Isto acontece provavelmente porque, ao longo da vida, associamos os nossos próprios movimentos a certos estados mentais e usamos esses padrões para compreender os movimentos dos outros. Isso significa que se alguém lhe der uma droga que altere temporariamente seus movimentos, você ainda continuará a usar seus padrões de longa data para interpretar as ações de outras pessoas.

Mas é possível que nas fases mais avançadas da doença de Parkinson, a depleção de dopamina a longo prazo possa alterar os padrões de movimento armazenados – tornando mais difícil interpretá-los nos outros.

Possíveis tratamentos

Acreditamos que estes novos insights representam um avanço significativo na nossa compreensão das bases neuroquímicas da cognição social.

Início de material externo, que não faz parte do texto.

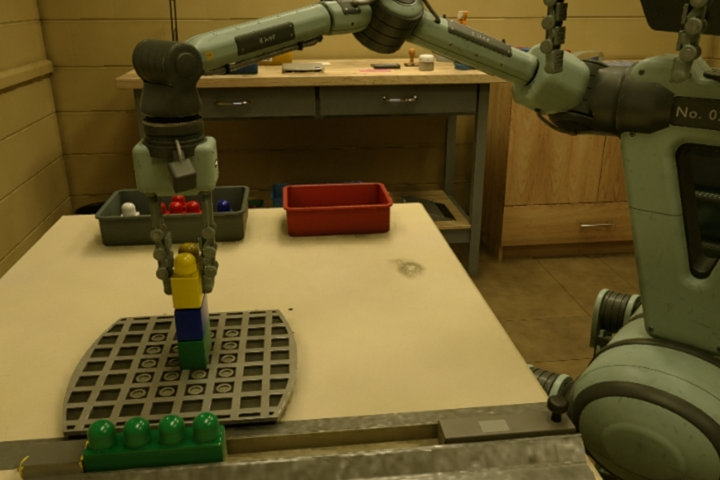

Os nossos resultados também podem ajudar-nos a compreender melhor os efeitos sociais dos medicamentos dopaminérgicos, que são prescritos a milhões de pessoas todos os dias, incluindo pessoas com Parkinson e esquizofrenia. Pessoas com esquizofrenia, por exemplo, têm dopamina em excesso em algumas partes do cérebro. E a investigação sugere que isto também pode levar a problemas de compreensão dos outros – sendo os níveis equilibrados os ideais. O que não sabíamos anteriormente é que os bloqueadores de dopamina destinados ao tratamento de alucinações e delírios também podem ajudar nas suas capacidades de mentalização.

Esperamos que o nosso estudo abra caminho para estudos futuros visando o desenvolvimento de novas intervenções terapêuticas para pessoas que têm dificuldade em compreender os outros. Além das pessoas com Parkinson e esquizofrenia, isto pode ser benéfico para uma série de outras condições afetadas por desequilíbrios de dopamina, como a doença de Huntington ou a síndrome de Tourette.